À l’occasion de la conférence annuelle Dreamforce 2026 à San Francisco, le PDG de Salesforce, Marc Benioff, a défendu sa vision de l’intelligence artificielle agentique face aux craintes d’un déclin des logiciels traditionnels, tout en dévoilant de nouvelles interfaces dynamiques en partenariat avec Anthropic.
La grande messe technologique de la rentrée s’est ouverte au Moscone Center, transformant l’artère de Howard Street en un espace de démonstration jonché de gazon synthétique et animé par des robots humanoïdes. Tandis que des dizaines de milliers de participants affluent dans les rues de San Francisco, l’événement réunit les figures de proue de la Silicon Valley, de Dario Amodei d’Anthropic à Jensen Huang de Nvidia, tous venus débattre de la trajectoire et des risques de l’intelligence artificielle.
Marc Benioff et le pari des interfaces vivantes face au spectre de la SaaSpocalypse
Alors que la pérennité des modèles logiciels traditionnels est remise en question par l’essor fulgurant de l’intelligence artificielle, le PDG et fondateur de Salesforce a balayé d’un revers de main ces inquiétudes lors de son discours d’ouverture. Qualifiant ces craintes de pure folie absurde, l’éditeur de logiciels de gestion de la relation client a affirmé que l’année 2026 marquerait l’avènement des interfaces vivantes au sein de sa plateforme.
L’introduction d’AIforce s’inscrit dans une architecture à quatre niveaux, débutant par la couche de données Data 360, suivie de la couche applicative, de la couche Agentforce — qui compte déjà 30 000 entreprises à divers stades de déploiement — et enfin de cette nouvelle interface interactive. Selon les explications fournies par la direction de Salesforce, ces interfaces dynamiques permettent de concevoir des applications complexes de manière entièrement automatisée grâce à une compréhension globale de la plateforme.
Une alliance stratégique et multimodale avec Anthropic
Au cœur de cette transformation technologique se trouve la relation étroite nouée avec le laboratoire Anthropic, concrétisée par le lancement récent de Claudeforce. Interrogé sur la nécessité de rester agnostique en matière de modèles d’IA, Marc Benioff a rappelé que son entreprise s’était tournée vers Anthropic, Mistral, Sakana et Cohere après avoir été initialement empêchée d’investir dans OpenAI en raison des liens étroits unissant cette dernière à Microsoft.
Nous avons trouvé Anthropic par le fruit du hasard. […] L’investissement que nous avons réalisé, qui s’élevait à plusieurs centaines de millions de dollars, s’est transformé en milliards de dollars.

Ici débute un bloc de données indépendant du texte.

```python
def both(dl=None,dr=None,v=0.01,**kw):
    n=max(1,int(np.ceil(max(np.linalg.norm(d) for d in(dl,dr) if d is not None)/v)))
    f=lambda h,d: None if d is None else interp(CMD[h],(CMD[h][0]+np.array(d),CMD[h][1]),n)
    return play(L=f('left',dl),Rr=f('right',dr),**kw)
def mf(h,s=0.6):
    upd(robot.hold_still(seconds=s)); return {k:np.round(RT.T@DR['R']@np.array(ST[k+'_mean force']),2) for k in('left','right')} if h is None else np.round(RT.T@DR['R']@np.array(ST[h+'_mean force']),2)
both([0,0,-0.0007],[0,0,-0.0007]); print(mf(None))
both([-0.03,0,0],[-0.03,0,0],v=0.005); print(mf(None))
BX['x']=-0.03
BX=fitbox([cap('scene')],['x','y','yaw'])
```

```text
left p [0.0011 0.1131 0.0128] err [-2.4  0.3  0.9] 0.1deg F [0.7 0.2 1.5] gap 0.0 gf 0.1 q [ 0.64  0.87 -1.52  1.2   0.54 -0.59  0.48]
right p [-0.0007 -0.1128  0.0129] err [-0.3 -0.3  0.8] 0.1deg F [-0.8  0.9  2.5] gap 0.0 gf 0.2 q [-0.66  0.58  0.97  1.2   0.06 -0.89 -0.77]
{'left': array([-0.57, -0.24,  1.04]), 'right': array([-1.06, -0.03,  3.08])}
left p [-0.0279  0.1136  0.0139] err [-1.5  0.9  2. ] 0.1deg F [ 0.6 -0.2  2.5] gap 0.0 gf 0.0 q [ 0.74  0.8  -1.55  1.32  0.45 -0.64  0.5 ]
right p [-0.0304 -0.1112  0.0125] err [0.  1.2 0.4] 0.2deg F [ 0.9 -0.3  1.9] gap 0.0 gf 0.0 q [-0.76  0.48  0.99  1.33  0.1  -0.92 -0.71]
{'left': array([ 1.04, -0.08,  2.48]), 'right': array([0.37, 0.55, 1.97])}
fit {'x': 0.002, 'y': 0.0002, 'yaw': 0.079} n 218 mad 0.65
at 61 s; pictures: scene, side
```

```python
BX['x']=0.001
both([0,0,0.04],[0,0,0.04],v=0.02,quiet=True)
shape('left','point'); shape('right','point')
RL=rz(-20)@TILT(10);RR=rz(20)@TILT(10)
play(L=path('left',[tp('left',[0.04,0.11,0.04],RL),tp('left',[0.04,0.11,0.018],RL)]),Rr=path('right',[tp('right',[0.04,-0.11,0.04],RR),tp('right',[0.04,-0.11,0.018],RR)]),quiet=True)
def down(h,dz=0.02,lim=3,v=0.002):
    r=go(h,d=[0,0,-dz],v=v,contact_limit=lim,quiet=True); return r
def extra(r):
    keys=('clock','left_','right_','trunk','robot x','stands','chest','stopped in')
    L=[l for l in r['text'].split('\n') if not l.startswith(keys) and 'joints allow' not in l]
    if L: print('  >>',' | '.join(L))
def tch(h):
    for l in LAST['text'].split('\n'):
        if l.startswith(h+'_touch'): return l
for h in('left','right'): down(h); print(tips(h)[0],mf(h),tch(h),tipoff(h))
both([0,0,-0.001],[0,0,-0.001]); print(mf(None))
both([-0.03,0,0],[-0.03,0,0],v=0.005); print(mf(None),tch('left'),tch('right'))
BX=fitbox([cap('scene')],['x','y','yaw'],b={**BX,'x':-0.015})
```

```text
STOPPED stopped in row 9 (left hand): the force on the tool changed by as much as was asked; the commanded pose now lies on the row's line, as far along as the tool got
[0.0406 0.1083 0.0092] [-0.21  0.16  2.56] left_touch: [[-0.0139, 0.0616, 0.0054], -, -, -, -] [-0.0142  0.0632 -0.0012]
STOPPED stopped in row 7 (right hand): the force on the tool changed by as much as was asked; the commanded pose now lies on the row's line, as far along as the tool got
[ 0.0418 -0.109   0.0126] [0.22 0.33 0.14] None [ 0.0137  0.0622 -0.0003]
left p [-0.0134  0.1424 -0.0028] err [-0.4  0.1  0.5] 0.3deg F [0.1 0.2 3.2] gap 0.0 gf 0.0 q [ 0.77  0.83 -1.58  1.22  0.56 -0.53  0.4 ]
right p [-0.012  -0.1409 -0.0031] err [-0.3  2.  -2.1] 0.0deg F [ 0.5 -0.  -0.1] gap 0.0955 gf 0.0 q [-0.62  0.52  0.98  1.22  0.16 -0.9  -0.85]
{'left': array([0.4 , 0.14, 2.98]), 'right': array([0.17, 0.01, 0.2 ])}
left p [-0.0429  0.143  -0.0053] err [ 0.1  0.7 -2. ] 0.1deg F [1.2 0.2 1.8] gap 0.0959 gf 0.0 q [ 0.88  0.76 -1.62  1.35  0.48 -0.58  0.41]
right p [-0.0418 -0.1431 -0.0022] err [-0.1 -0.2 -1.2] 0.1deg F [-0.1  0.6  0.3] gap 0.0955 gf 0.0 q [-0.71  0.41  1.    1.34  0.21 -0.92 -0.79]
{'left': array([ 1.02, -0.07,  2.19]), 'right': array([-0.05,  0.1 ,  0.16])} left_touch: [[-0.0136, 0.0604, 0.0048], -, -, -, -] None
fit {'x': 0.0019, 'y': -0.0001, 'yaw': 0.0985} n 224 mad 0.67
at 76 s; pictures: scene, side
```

Marc Benioff, PDG de Salesforce
Malgré cet ancrage profond avec le créateur de Claude, la direction insiste sur la volonté de maintenir des partenariats ouverts avec l’ensemble de l’écosystème technologique, y compris avec OpenAI.
Philanthropie locale et tensions d’influence sur scène
En marge des annonces logicielles, la conférence a été marquée par des moments d’une rare intensité symbolique entre dirigeants. Lors d’une intervention commune, un échange physique entre Marc Benioff et le patron de Nvidia, Jensen Huang, a brièvement attiré l’attention de l’assistance. Alors que le dirigeant de Salesforce cherchait à guider son homologue en lui posant les mains sur les épaules, ce dernier s’est dégagé d’un geste prompt pour reprendre le contrôle de la scène.

Cette séquence s’est déroulée alors que l’événement mettait en lumière l’engagement financier de Salesforce envers la région de San Francisco. L’entreprise et son dirigeant continuent de soutenir massivement les services publics locaux, notamment à travers des contributions financières substantielles destinées au district scolaire de la ville, aux hôpitaux et aux forces de police, tout en incitant ses pairs de la tech à multiplier les investissements philanthropiques dans la région de la baie.